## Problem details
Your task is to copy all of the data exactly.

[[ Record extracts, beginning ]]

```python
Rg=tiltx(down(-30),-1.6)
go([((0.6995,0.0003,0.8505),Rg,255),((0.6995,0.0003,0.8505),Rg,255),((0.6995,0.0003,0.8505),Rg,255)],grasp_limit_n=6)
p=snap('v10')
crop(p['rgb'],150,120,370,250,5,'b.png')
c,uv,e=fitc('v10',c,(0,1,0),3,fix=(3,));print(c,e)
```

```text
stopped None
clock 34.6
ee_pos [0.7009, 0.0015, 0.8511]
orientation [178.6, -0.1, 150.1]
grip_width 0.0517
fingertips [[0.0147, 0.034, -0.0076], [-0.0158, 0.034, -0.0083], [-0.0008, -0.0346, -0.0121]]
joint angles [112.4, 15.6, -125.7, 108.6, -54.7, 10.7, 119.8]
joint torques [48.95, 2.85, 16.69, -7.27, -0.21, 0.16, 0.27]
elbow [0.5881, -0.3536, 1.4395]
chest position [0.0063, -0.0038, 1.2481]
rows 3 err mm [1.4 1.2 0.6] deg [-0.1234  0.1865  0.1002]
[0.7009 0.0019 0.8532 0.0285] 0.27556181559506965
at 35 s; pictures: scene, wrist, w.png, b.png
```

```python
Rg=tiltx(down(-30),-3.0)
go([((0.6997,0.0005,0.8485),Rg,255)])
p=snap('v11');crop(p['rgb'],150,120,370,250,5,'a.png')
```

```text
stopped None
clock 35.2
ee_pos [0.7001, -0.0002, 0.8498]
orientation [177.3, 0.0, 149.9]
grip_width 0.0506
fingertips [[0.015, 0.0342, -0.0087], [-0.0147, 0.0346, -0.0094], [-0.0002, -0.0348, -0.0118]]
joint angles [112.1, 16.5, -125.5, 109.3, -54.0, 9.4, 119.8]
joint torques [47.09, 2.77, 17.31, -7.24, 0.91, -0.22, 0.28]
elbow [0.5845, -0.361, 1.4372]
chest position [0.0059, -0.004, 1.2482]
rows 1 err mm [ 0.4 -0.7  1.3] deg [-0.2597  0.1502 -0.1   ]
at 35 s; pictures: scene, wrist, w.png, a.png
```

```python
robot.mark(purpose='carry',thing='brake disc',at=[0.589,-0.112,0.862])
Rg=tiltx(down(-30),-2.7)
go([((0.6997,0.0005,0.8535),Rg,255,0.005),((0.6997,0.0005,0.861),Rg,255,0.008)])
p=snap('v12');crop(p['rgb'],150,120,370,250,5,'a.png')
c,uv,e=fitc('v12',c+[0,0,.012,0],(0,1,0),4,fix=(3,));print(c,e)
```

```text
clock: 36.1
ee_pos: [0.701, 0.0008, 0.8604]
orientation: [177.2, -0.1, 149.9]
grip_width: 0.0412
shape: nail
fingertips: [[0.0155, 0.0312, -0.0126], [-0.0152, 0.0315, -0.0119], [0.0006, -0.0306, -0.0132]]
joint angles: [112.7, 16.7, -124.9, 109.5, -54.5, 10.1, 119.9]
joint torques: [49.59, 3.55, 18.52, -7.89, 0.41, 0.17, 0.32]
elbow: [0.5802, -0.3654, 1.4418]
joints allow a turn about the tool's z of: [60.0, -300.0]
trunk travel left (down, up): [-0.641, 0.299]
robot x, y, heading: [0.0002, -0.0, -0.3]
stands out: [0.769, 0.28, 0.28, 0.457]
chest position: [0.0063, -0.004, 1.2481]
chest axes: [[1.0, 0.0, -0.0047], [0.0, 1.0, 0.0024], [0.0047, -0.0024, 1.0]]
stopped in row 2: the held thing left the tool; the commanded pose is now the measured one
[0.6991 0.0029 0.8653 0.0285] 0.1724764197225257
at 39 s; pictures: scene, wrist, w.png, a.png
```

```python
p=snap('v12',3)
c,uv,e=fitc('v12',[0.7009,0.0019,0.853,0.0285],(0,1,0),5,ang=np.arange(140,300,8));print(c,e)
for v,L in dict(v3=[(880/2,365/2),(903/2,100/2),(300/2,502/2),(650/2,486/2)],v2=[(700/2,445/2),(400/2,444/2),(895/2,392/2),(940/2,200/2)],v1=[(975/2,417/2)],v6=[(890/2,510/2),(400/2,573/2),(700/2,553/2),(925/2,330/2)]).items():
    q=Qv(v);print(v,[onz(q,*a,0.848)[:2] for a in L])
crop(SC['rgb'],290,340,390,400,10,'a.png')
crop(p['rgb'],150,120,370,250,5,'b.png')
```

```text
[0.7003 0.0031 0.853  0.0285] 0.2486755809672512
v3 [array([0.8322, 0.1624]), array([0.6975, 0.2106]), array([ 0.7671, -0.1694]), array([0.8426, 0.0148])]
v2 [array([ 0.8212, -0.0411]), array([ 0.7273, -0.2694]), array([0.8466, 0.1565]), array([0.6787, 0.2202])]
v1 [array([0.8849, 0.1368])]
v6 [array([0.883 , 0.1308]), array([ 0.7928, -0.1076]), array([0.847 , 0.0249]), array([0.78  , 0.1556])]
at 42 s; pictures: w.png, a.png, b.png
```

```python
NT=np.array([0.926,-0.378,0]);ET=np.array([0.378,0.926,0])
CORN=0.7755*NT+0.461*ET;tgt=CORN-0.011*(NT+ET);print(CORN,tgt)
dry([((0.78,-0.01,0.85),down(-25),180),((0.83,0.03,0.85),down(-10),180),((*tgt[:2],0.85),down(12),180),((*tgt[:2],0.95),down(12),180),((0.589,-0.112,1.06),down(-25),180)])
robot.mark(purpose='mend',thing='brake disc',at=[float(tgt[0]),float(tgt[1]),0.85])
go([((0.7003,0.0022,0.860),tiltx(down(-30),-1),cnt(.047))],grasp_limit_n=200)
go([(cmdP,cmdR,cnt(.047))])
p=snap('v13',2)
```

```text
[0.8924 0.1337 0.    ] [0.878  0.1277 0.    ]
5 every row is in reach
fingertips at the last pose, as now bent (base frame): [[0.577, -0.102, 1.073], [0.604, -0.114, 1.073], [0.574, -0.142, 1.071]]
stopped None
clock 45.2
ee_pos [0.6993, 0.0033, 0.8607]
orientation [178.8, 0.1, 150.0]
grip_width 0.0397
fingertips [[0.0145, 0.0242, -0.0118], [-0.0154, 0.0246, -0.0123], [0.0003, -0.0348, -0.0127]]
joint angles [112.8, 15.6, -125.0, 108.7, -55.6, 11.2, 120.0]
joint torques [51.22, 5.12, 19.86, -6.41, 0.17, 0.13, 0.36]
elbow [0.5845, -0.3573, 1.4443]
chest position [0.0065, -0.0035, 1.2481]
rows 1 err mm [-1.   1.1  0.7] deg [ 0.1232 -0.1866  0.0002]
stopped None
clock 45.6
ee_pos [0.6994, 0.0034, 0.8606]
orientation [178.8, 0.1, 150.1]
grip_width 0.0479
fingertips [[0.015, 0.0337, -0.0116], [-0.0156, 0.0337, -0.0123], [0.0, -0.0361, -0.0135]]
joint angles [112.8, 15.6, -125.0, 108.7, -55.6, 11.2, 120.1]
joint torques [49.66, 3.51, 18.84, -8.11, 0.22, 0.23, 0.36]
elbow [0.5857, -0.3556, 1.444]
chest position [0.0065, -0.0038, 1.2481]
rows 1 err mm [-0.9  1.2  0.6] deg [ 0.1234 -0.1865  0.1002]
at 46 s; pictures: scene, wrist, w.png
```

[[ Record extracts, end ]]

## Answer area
```python
Rg=tiltx(down(-30),-1.6)
go([((0.6995,0.0003,0.8505),Rg,255),((0.6995,0.0003,0.8505),Rg,255),((0.6995,0.0003,0.8505),Rg,255)],grasp_limit_n=6)
p=snap('v10')
crop(p['rgb'],150,120,370,250,5,'b.png')
c,uv,e=fitc('v10',c,(0,1,0),3,fix=(3,));print(c,e)
```

```text
stopped None
clock 34.6
ee_pos [0.7009, 0.0015, 0.8511]
orientation [178.6, -0.1, 150.1]
grip_width 0.0517
fingertips [[0.0147, 0.034, -0.0076], [-0.0158, 0.034, -0.0083], [-0.0008, -0.0346, -0.0121]]
joint angles [112.4, 15.6, -125.7, 108.6, -54.7, 10.7, 119.8]
joint torques [48.95, 2.85, 16.69, -7.27, -0.21, 0.16, 0.27]
elbow [0.5881, -0.3536, 1.4395]
chest position [0.0063, -0.0038, 1.2481]
rows 3 err mm [1.4 1.2 0.6] deg [-0.1234  0.1865  0.1002]
[0.7009 0.0019 0.8532 0.0285] 0.27556181559506965
at 35 s; pictures: scene, wrist, w.png, b.png
```

```python
Rg=tiltx(down(-30),-3.0)
go([((0.6997,0.0005,0.8485),Rg,255)])
p=snap('v11');crop(p['rgb'],150,120,370,250,5,'a.png')
```

```text
stopped None
clock 35.2
ee_pos [0.7001, -0.0002, 0.8498]
orientation [177.3, 0.0, 149.9]
grip_width 0.0506
fingertips [[0.015, 0.0342, -0.0087], [-0.0147, 0.0346, -0.0094], [-0.0002, -0.0348, -0.0118]]
joint angles [112.1, 16.5, -125.5, 109.3, -54.0, 9.4, 119.8]
joint torques [47.09, 2.77, 17.31, -7.24, 0.91, -0.22, 0.28]
elbow [0.5845, -0.361, 1.4372]
chest position [0.0059, -0.004, 1.2482]
rows 1 err mm [ 0.4 -0.7  1.3] deg [-0.2597  0.1502 -0.1   ]
at 35 s; pictures: scene, wrist, w.png, a.png
```

```python
robot.mark(purpose='carry',thing='brake disc',at=[0.589,-0.112,0.862])
Rg=tiltx(down(-30),-2.7)
go([((0.6997,0.0005,0.8535),Rg,255,0.005),((0.6997,0.0005,0.861),Rg,255,0.008)])
p=snap('v12');crop(p['rgb'],150,120,370,250,5,'a.png')
c,uv,e=fitc('v12',c+[0,0,.012,0],(0,1,0),4,fix=(3,));print(c,e)
```

```text
clock: 36.1
ee_pos: [0.701, 0.0008, 0.8604]
orientation: [177.2, -0.1, 149.9]
grip_width: 0.0412
shape: nail
fingertips: [[0.0155, 0.0312, -0.0126], [-0.0152, 0.0315, -0.0119], [0.0006, -0.0306, -0.0132]]
joint angles: [112.7, 16.7, -124.9, 109.5, -54.5, 10.1, 119.9]
joint torques: [49.59, 3.55, 18.52, -7.89, 0.41, 0.17, 0.32]
elbow: [0.5802, -0.3654, 1.4418]
joints allow a turn about the tool's z of: [60.0, -300.0]
trunk travel left (down, up): [-0.641, 0.299]
robot x, y, heading: [0.0002, -0.0, -0.3]
stands out: [0.769, 0.28, 0.28, 0.457]
chest position: [0.0063, -0.004, 1.2481]
chest axes: [[1.0, 0.0, -0.0047], [0.0, 1.0, 0.0024], [0.0047, -0.0024, 1.0]]
stopped in row 2: the held thing left the tool; the commanded pose is now the measured one
[0.6991 0.0029 0.8653 0.0285] 0.1724764197225257
at 39 s; pictures: scene, wrist, w.png, a.png
```

```python
p=snap('v12',3)
c,uv,e=fitc('v12',[0.7009,0.0019,0.853,0.0285],(0,1,0),5,ang=np.arange(140,300,8));print(c,e)
for v,L in dict(v3=[(880/2,365/2),(903/2,100/2),(300/2,502/2),(650/2,486/2)],v2=[(700/2,445/2),(400/2,444/2),(895/2,392/2),(940/2,200/2)],v1=[(975/2,417/2)],v6=[(890/2,510/2),(400/2,573/2),(700/2,553/2),(925/2,330/2)]).items():
    q=Qv(v);print(v,[onz(q,*a,0.848)[:2] for a in L])
crop(SC['rgb'],290,340,390,400,10,'a.png')
crop(p['rgb'],150,120,370,250,5,'b.png')
```

```text
[0.7003 0.0031 0.853  0.0285] 0.2486755809672512
v3 [array([0.8322, 0.1624]), array([0.6975, 0.2106]), array([ 0.7671, -0.1694]), array([0.8426, 0.0148])]
v2 [array([ 0.8212, -0.0411]), array([ 0.7273, -0.2694]), array([0.8466, 0.1565]), array([0.6787, 0.2202])]
v1 [array([0.8849, 0.1368])]
v6 [array([0.883 , 0.1308]), array([ 0.7928, -0.1076]), array([0.847 , 0.0249]), array([0.78  , 0.1556])]
at 42 s; pictures: w.png, a.png, b.png
```

```python
NT=np.array([0.926,-0.378,0]);ET=np.array([0.378,0.926,0])
CORN=0.7755*NT+0.461*ET;tgt=CORN-0.011*(NT+ET);print(CORN,tgt)
dry([((0.78,-0.01,0.85),down(-25),180),((0.83,0.03,0.85),down(-10),180),((*tgt[:2],0.85),down(12),180),((*tgt[:2],0.95),down(12),180),((0.589,-0.112,1.06),down(-25),180)])
robot.mark(purpose='mend',thing='brake disc',at=[float(tgt[0]),float(tgt[1]),0.85])
go([((0.7003,0.0022,0.860),tiltx(down(-30),-1),cnt(.047))],grasp_limit_n=200)
go([(cmdP,cmdR,cnt(.047))])
p=snap('v13',2)
```

```text
[0.8924 0.1337 0.    ] [0.878  0.1277 0.    ]
5 every row is in reach
fingertips at the last pose, as now bent (base frame): [[0.577, -0.102, 1.073], [0.604, -0.114, 1.073], [0.574, -0.142, 1.071]]
stopped None
clock 45.2
ee_pos [0.6993, 0.0033, 0.8607]
orientation [178.8, 0.1, 150.0]
grip_width 0.0397
fingertips [[0.0145, 0.0242, -0.0118], [-0.0154, 0.0246, -0.0123], [0.0003, -0.0348, -0.0127]]
joint angles [112.8, 15.6, -125.0, 108.7, -55.6, 11.2, 120.0]
joint torques [51.22, 5.12, 19.86, -6.41, 0.17, 0.13, 0.36]
elbow [0.5845, -0.3573, 1.4443]
chest position [0.0065, -0.0035, 1.2481]
rows 1 err mm [-1.   1.1  0.7] deg [ 0.1232 -0.1866  0.0002]
stopped None
clock 45.6
ee_pos [0.6994, 0.0034, 0.8606]
orientation [178.8, 0.1, 150.1]
grip_width 0.0479
fingertips [[0.015, 0.0337, -0.0116], [-0.0156, 0.0337, -0.0123], [0.0, -0.0361, -0.0135]]
joint angles [112.8, 15.6, -125.0, 108.7, -55.6, 11.2, 120.1]
joint torques [49.66, 3.51, 18.84, -8.11, 0.22, 0.23, 0.36]
elbow [0.5857, -0.3556, 1.444]
chest position [0.0065, -0.0038, 1.2481]
rows 1 err mm [-0.9  1.2  0.6] deg [ 0.1234 -0.1865  0.1002]
at 46 s; pictures: scene, wrist, w.png
```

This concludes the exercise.